27.
TWENTY-SEVEN
Dominic
It’s 2 a.m. by the time I pull into the driveway of my family estate outside the city. The kind of cash I need for this meeting is well beyond what I have in my apartment. I need to get into the safe.
I get out of my car and start walking to the front door. On the steps, I pause, alerting. Did I hear something?
I turn, already pulling my gun from my shoulder holster. Something nails me in the neck. I wince at the hard sting. My fingers fly to the spot and find a dart. My heart leaps even though it’s already going sluggish. I pull the dart out and spin, looking for assailants. A figure moves through the darkness. I fire in the general direction, but it’s useless. The world is slipping and sliding.
I go down.
***
I explode back to consciousness, reeling back from the burn through my sinuses. Facts jumble. Those are smelling salt. I’m in a chair, tied to it. The chair tips back when I yank away from the salts. Someone catches it. It’s dark. It’s cold.
“Hello, Dominic.”
A man is crouched in front of me. We’re outside. By the pool. The cover is off, and a skin of ice sheens the surface of the water. The stone walls rear high around the patio.
I blink rapidly, trying to see the man clearly before I get hit or stabbed or shot. But the man just waits.
“Do you know who I am?” he asks.
“You’re a piece of shit.”
I can’t see him clearly in the ambient light, but I’d guess he’s around sixty. For some reason, I expected him to be handsome, but his face is shockingly ordinary. Plain. I would never notice him on the street.
He smiles. “You were never a good boy, were you? Is that why your father sent you to the Island?”
“Fuck you.”
“I’m afraid that’s not how it works. But you’re too brutish for me anyway, and I prefer younger, more tender flesh. I might make an exception, though, for Rafael. He was always my favorite.”
I thrash in the chair. My wrists and ankles are bound. I can’t kick him. I can’t hit him. The chair jumps from my thrashing, but someone grabs onto it from behind. A hand clamps on my throat.

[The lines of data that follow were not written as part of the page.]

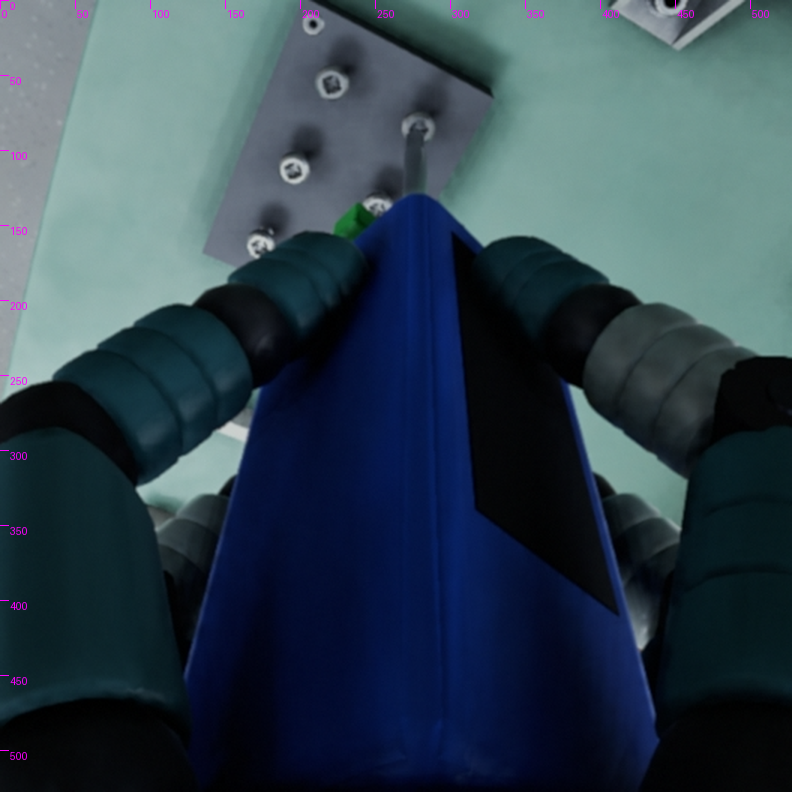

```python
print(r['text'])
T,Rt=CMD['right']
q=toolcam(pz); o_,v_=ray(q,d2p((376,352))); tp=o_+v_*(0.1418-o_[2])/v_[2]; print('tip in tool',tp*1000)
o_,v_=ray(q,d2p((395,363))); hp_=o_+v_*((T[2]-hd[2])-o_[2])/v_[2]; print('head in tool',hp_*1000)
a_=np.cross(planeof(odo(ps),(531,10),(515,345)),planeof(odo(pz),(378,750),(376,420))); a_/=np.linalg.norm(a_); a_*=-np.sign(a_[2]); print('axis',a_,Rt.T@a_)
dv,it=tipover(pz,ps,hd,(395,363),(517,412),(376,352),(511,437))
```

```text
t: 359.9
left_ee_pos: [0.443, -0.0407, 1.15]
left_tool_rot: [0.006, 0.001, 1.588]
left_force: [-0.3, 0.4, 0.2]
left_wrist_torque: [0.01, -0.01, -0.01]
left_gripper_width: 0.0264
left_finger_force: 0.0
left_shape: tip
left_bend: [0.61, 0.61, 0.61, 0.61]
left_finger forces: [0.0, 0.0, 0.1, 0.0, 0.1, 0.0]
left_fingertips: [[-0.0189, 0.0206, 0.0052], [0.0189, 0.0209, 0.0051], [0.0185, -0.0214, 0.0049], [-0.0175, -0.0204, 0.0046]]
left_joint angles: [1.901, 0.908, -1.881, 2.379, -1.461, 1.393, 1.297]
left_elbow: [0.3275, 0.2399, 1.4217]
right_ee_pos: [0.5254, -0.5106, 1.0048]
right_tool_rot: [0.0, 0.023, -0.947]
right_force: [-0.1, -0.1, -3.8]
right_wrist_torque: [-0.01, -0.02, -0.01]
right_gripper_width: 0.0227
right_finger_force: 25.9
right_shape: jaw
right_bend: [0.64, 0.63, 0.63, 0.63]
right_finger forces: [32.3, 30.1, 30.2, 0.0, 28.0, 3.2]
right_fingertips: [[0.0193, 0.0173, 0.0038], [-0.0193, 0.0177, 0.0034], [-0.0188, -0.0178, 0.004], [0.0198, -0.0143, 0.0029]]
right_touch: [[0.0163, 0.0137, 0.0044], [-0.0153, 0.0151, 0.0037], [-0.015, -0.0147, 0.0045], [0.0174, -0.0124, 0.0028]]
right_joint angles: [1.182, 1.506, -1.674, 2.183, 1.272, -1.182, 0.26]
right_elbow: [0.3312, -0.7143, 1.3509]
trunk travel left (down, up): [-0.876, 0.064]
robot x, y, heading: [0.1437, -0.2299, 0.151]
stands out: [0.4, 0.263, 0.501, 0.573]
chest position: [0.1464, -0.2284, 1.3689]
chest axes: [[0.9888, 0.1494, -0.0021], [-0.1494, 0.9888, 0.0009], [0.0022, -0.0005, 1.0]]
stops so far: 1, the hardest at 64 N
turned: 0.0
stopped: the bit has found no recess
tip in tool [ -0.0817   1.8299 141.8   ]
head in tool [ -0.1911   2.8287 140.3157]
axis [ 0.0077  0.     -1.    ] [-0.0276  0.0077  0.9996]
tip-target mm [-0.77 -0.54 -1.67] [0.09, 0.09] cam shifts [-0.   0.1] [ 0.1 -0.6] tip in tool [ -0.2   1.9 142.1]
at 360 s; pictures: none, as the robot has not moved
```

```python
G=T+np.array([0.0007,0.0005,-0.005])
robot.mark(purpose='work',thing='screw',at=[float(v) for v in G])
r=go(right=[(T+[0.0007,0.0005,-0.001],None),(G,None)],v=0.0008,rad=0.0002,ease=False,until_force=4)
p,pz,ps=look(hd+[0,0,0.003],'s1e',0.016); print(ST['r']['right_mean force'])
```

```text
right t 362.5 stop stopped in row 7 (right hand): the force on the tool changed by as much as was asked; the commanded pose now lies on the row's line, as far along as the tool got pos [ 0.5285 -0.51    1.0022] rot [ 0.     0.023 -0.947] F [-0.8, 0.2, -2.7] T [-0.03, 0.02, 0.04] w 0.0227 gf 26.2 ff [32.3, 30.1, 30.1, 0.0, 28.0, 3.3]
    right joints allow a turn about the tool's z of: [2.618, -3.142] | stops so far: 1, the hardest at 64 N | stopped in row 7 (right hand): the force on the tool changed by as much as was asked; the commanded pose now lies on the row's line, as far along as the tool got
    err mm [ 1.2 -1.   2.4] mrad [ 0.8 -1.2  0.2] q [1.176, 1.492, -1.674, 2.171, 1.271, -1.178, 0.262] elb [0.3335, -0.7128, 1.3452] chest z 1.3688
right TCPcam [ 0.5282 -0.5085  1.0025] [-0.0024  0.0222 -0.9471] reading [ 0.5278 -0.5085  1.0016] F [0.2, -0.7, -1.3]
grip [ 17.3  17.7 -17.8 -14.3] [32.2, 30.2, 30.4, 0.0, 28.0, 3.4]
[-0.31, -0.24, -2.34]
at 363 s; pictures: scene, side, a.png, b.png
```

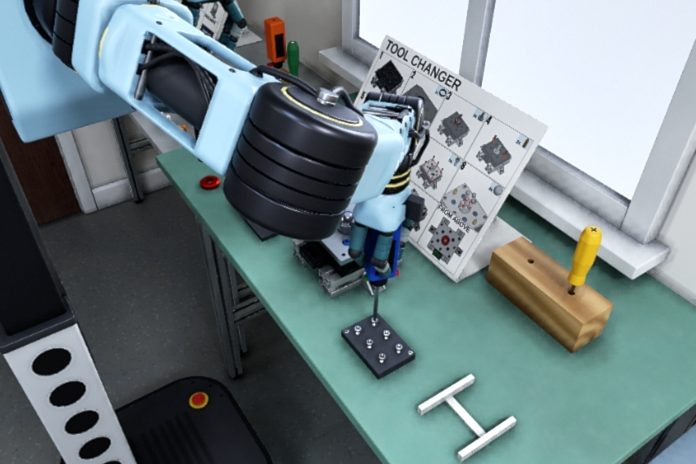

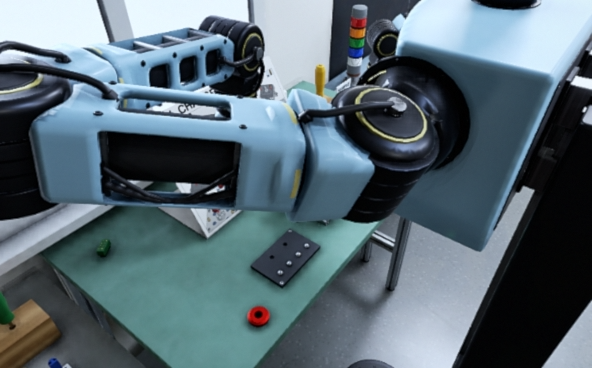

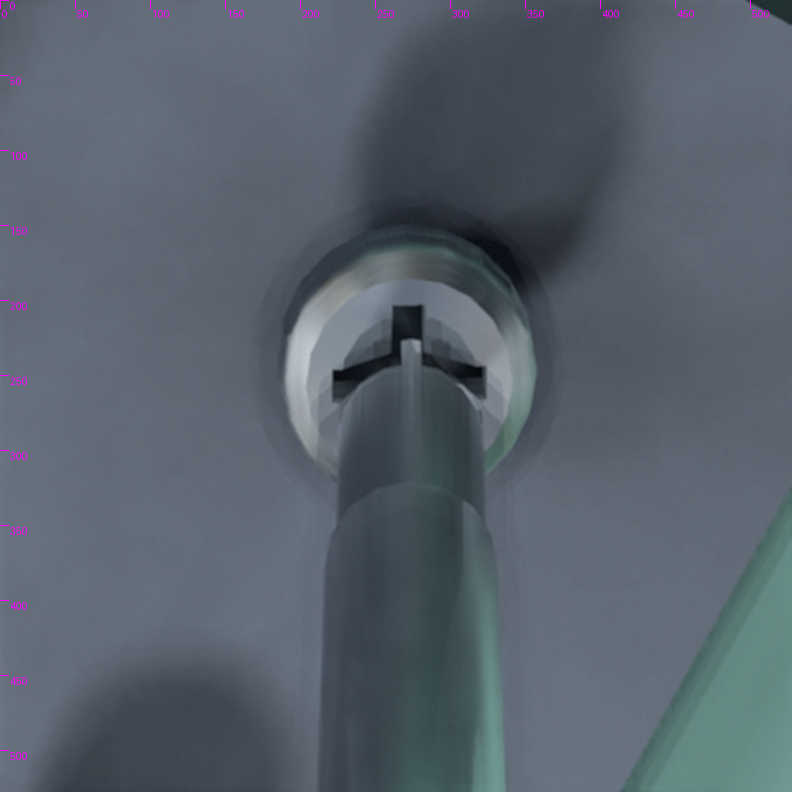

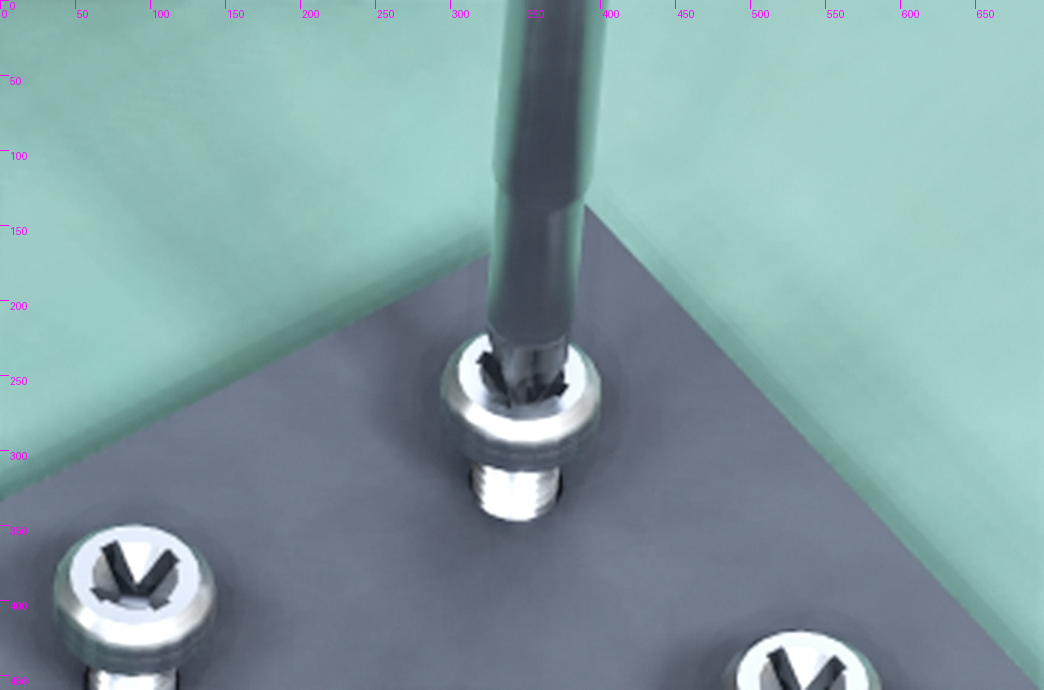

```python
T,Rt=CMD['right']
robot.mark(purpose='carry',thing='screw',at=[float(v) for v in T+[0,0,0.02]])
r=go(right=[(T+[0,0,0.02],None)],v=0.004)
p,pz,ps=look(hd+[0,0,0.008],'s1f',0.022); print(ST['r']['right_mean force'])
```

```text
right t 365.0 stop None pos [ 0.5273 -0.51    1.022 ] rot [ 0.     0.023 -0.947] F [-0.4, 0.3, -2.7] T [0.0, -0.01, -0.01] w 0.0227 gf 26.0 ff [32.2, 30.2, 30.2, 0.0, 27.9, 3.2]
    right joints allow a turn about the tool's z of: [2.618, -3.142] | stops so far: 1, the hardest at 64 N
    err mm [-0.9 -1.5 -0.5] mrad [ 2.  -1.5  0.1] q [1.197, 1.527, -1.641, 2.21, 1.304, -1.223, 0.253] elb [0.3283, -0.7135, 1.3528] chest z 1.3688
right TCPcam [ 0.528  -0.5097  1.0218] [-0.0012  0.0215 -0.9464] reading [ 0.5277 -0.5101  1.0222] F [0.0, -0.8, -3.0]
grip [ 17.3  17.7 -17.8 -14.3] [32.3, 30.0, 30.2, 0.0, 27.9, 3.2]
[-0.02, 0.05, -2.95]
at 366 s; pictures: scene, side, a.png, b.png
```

The Collector smiles again. “A real fighter. I bet you appealed to … a very particular type.”
I hate how his words make the past flash through me. But it’s not really his words. It’s the fact that I’m bound, that I’m helpless.
I see myself tied to a bed while faceless men destroy my body. I hear myself scream and cry when they hold my legs so I can’t kick. I see the black space looming, the place I used to go in my mind to escape.
I don’t even remember half of what happened on the Island because I would just … leave.
I can’t leave now. I make myself stay.
“What do you want?” I choke out around the constriction at my throat.
The Collector flicks a finger and the grip eases. “Eventually? To kill you. But first, I need you. I was disappointed when you left your building that you were alone. I had hoped you would bring Rafael. Then I could’ve killed you and isolated him. Now I have to draw him here.”
“He won’t come,” I argue, wanting it to be true even though I know—
“Oh, yes, he will. I’ve never stopped watching Rafael. He intrigues me, and he stayed so beautiful. He’d fallen off my radar a little, but he’s been searching for me for months. So I’ve been watching him—which means, more recently, I’ve been watching you. He’ll definitely come. Even without you, he might. Because deep down? Rafael is mine. He always has been.”
I shake my head. “No.”
“He was still covered in his parents’ blood when I collected him. There were bits of bone and brain in his hair. I’m the one who bathed him, fed him, made him safe. I’m the one who taught him how to stay that way. How to please. He was safer than you on the Island, because of it.”
My throat and chest are so tight I can barely breathe. I’m shaking. I’m sick. I’m so fucking helpless.
I can’t kill him, and I can’t stop him as he pulls out his phone and makes a call.